Handelingen Eerste Kamer 1906/07, blz. 288-338

 

Meer over

  • kabinetscrisis8

  • 1. 
    De Eerste Kamer is deel van de volksvertegenwoordiging en heeft met name een rol op wetgevend gebied. Over een wetsvoorstel moet, als de Tweede Kamer het heeft aangenomen, ook door de Eerste Kamer worden gestemd. De Eerste Kamer kan een wetsvoorstel nog tegenhouden.
     
  • 2. 
    Dit door Goeman Borgesius geformeerde liberale minderheidskabinet werd geleid door de Unie-liberaal De Meester. Hij was een vroegere vicepresident van de Raad voor Nederlandsch-Indiė; na de Gouverneur-Generaal de hoogste gezagsdrager in Indiė. Het kabinet bestond uit Unie-liberale en vrijzinnig-democratische ministers, alsmede twee partijlozen en beschikte in geen van beide Kamers over een meerderheid.
     
  • 3. 
    Hoge genie-officier die Tweede en Eerste Kamerlid was. Koos bij het conflict over de uitbreiding van het kiesrecht in 1894 de zijde van De Savornin Lohman en werd één van de voormannen van de vrij-Antirevolutionairen. In de Kamer woordvoerder militaire zaken, maar ook indiener van een initiatiefvoorstel over de instelling van Kamers van Arbeid, die bij geschillen tussen werkgevers en werknemers moesten bemiddelen. In 1902 werd hij als eerste rechtse politicus voorzitter van de Eerste Kamer. Gold als onpartijdig. Speelde in 1907 als 'informateur' een rol bij de poging om de kabinetscrisis op te lossen.
     
  • 4. 
    Officier en liberale minister van Oorlog in het kabinet-De Meester.

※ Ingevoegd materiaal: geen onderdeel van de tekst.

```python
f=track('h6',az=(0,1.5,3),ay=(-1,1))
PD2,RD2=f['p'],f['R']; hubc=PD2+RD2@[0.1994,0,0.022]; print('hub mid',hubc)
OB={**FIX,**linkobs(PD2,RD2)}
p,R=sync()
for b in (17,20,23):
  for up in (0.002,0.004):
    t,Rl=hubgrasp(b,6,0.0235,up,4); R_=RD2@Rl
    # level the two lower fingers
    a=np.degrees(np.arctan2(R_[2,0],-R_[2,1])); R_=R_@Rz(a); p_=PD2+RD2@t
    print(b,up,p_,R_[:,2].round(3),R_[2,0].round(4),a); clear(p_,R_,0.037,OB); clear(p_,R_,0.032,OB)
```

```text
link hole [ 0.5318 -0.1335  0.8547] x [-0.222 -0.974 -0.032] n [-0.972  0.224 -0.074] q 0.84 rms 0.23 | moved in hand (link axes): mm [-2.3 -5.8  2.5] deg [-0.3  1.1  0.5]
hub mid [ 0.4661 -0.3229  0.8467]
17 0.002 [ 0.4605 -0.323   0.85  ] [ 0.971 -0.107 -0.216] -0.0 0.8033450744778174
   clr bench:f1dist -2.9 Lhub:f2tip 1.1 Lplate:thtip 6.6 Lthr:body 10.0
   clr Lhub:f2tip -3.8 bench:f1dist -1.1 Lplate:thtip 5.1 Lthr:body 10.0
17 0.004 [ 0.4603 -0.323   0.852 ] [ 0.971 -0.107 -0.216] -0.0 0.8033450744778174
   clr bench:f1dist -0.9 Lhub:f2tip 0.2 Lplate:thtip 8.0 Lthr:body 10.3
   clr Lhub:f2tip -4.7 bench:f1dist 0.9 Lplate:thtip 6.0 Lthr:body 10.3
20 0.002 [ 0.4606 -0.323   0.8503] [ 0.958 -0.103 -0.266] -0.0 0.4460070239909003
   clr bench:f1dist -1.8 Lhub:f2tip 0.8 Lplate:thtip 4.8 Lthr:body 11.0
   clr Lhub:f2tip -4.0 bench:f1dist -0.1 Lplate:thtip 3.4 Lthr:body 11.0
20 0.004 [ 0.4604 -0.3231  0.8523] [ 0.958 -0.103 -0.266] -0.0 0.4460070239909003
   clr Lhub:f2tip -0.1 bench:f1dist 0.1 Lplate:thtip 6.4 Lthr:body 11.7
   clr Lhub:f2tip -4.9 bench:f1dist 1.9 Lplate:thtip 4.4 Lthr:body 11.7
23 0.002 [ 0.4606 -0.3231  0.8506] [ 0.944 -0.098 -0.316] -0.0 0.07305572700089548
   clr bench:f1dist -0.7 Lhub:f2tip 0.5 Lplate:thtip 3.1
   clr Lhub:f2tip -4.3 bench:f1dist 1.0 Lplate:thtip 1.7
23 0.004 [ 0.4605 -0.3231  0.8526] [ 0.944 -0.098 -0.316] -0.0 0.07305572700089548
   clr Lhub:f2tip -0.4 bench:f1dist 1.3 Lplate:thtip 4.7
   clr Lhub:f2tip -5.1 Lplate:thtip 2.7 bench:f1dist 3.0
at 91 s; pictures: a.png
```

Werd het middelpunt van een conflict over het afschaffen van het zgn. 'blijvende gedeelte' van het leger. Overleefde in december 1906 een debat in de Tweede Kamer ('de Nacht van Staal'), maar werd korte tijd later door de Eerste Kamer ten val gebracht. Bekwaam officier, met een nogal theatrale manier van spreken en wijze van optreden.
     
  • 5. 
    Onafhankelijk en individualistisch liberaal, die bijna veertig jaar een belangrijke rol in de Nederlandse politiek speelde. Advocaat in en afgevaardigde van Groningen. Gold bij binnenkomst in het parlement als uiterst progressief. Zette zich af tegen de leer van staatsonthouding van Thorbecke. Bracht in 1874 via een initiatiefvoorstel het bekende Kinderwetje tot stand. Kwam geleidelijk in conservatiever vaarwater en keerde zich tegen de plannen van Tak voor algemeen mannenkiesrecht. Bracht als bekwaam minister van Binnenlandse Zaken in het kabinet-Röell in 1896 wel zeer krachtdadig een belangrijke kiesrechtuitbreiding tot stand. Zijn rol was daarna grotendeels uitgespeeld, al bleef hij begin twintigste eeuw actief als tegenstander van de evenredige vertegenwoordiging. Beminnelijk man in de omgang met een brede belangstelling; cultuurminnend en erudiet.
     
  • 6. 
    Tamelijk onbekende Indische bestuurder, die in 1905 leider werd van een door Goeman Borgesius geformeerd liberaal minderheidskabinet ('een kabinet van kraakporselein'). Was voordien gemeentesecretaris van Groningen en hoofd van de Generale Thesaurie. Aan het kabinet-De Meester - ook wel 'de Staalmeesters' genoemd - kwam na tweeënhalf jaar een einde, nadat in 1907 minister van Oorlog Staal al had moeten aftreden na een eerste kabinetscrisis. Was als kabinetsleider wel gerespecteerd, maar weinig gezagvol. Nadien een vooraanstaand Tweede Kamerlid (en fractievoorzitter), en verder gemeenteraadslid in Den Haag en politiek redacteur van de liberale krant Het Vaderland. Hij eindigde zijn loopbaan als staatsraad.
     
  • 7. 
    De Tweede Kamer is deel van de volksvertegen­woor­di­ging. Zij speelt een belangrijke rol bij de totstandkoming van wetten, controleert de regering en beslist over de vraag of een kabinet (of bewindspersoon) genoeg vertrouwen heeft.
     
  • 8. 
    Een kabinet kan vanwege een intern conflict of door een conflict met Tweede Kamer of Eerste Kamer ten val komen. Bij interne conflicten kan worden gedacht aan een meningsverschil tussen ministers over een te nemen maatregel of over een wetsvoorstel dat in behandeling is.